English Heritage’s north collections curator Sue Harrison says: "Lindisfarne was, and has, remained a site of huge international significance, not only in its influences on the practices of Christianity in England, but also as the site of the first significant attack by Viking pirates in western Europe. The wealth of artefacts we have now been able to put on display in the museum is truly astounding."
The spectacular 12th-century ruins on the island, still accessible only by causeway at low tide, date from a much later phase of the monastery founded around 634 AD. The church was rebuilt several times after most of the monks fled Viking raids which began in 793 AD, taking with them their greatest treasures including the miracle working body of Saint Cuthbert, now the heart of Durham Cathedral, and the world famous Lindisfarne gospels, now in the British Library.
News of the raids on one of the most famous and wealthy sites in Britain spread across Christendom. Alcuin, a Northumberland scholar working on the Continent wrote: “The church of St Cuthbert is spattered with the blood of the priests of God, stripped of all its furnishing, exposed to the plundering of pagans”.

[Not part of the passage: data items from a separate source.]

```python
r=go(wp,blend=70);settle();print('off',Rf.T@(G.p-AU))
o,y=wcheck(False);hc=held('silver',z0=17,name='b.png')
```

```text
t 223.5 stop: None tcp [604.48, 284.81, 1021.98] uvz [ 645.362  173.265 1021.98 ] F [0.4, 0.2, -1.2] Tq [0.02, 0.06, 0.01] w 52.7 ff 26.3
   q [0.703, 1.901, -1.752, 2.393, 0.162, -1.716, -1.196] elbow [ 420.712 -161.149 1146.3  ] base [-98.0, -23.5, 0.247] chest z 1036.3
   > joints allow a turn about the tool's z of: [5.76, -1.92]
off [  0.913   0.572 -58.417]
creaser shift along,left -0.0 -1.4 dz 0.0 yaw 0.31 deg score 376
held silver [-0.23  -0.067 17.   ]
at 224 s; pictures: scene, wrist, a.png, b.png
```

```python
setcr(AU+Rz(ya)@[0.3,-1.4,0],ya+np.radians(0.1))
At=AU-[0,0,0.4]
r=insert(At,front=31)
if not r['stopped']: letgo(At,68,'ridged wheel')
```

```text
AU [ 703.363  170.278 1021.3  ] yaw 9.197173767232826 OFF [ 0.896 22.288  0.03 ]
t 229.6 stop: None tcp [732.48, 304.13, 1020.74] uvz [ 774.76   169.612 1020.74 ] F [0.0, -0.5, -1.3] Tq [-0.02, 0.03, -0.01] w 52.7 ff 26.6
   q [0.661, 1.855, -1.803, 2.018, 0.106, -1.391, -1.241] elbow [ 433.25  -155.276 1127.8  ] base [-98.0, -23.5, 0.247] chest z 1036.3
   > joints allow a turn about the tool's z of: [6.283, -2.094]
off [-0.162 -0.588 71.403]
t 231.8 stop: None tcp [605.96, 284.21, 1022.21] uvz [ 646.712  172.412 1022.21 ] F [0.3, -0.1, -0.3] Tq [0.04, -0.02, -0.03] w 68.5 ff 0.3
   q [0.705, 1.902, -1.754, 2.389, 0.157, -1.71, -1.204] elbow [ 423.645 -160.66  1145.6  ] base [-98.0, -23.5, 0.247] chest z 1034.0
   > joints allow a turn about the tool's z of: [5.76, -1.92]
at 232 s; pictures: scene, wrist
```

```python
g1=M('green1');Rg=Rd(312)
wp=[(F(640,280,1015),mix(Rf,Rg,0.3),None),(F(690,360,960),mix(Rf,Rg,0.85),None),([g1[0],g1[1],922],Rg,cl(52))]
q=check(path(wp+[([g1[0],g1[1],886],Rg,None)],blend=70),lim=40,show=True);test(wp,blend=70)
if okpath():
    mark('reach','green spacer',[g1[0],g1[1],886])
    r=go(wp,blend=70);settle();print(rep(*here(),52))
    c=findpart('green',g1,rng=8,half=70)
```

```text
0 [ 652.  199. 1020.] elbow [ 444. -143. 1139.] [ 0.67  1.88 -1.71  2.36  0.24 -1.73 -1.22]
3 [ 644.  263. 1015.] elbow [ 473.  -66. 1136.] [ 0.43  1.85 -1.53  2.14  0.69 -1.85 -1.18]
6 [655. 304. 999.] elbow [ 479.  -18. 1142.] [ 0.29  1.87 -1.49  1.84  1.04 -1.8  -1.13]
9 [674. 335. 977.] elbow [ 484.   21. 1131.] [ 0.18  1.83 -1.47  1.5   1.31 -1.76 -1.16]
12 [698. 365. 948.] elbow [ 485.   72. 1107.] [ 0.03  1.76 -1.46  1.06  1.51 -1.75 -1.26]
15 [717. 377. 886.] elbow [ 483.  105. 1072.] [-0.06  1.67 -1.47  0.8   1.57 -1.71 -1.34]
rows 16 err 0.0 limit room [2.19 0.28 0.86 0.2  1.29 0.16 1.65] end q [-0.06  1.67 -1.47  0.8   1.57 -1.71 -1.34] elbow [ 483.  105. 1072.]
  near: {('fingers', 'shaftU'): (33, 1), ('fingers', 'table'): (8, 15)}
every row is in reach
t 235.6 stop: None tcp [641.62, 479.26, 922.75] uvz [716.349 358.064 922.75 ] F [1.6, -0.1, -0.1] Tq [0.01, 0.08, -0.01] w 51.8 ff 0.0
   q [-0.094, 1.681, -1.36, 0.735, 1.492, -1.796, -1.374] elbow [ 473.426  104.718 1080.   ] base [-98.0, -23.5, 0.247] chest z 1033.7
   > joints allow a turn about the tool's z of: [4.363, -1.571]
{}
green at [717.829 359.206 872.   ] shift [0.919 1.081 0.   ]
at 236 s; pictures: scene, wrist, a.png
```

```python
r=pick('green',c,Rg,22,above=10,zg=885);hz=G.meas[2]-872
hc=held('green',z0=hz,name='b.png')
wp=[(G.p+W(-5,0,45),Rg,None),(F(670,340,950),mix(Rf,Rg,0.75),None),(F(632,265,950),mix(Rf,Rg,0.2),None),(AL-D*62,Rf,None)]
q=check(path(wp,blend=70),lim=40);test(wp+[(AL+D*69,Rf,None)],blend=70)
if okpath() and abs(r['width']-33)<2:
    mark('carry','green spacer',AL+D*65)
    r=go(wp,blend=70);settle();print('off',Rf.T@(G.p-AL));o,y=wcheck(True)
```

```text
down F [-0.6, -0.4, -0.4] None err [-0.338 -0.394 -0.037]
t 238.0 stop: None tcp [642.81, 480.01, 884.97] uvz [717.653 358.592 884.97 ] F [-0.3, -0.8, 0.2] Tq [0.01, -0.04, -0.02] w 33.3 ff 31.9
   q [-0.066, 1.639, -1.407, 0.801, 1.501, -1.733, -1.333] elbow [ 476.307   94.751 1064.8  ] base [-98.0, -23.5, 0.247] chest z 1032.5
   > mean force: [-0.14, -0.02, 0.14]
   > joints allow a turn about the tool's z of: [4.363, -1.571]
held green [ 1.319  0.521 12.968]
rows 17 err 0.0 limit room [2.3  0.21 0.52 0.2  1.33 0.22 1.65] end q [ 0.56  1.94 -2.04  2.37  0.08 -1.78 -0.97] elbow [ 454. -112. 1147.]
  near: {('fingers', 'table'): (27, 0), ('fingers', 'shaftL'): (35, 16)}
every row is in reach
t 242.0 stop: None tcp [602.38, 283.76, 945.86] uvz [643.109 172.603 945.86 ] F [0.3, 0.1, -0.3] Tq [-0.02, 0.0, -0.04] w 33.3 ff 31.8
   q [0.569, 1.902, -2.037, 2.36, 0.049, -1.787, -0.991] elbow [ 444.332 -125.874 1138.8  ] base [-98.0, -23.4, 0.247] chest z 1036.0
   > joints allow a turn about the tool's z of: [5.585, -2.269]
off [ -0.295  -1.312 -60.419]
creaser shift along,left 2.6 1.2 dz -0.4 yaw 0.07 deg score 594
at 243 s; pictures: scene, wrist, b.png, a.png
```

However Lindisfarne was never completely abandoned, and recent annual excavations involving archaeologists from Durham University and members of the public, crowdfunded through DigVentures, are peeling back its history between the waves of Viking raids and the great Norman priory. Finds—which will be on display in the new English Heritage museum—include grave marker stones inscribed in both Latin and runic script, a spear head, and a little Anglo Saxon glass gaming piece.
The displays will also show finds from earlier excavations including fragments of rare 17th-century knitted textiles, and the “Viking stone”, a spectacular carving of a scrum of armed men which may represent either the Viking raiders or the Anglo-Saxon defenders.
English Heritage will also unveil a new monument within the ruins, at the spot traditionally believed to be the site of Cuthbert’s original grave. The sculptor Russ Coleman has used a large basalt boulder found locally, inset with Frosterley marble referencing the saint’s grave slab at Durham. The boulder rests on another piece of local Swaledale stone, studded with fossils of sea creature.
The salmon bone prayer beads also emphasise the close links between the people of Holy Island and the sea. They date from the eighth or early ninth centuries, considerably older than the set made of cod bones found at the nearby medieval chapel at Chevington, also in Northumberland.
The site and museum open on Saturday February 18, but opening hours vary with tide times and should be checked before visiting.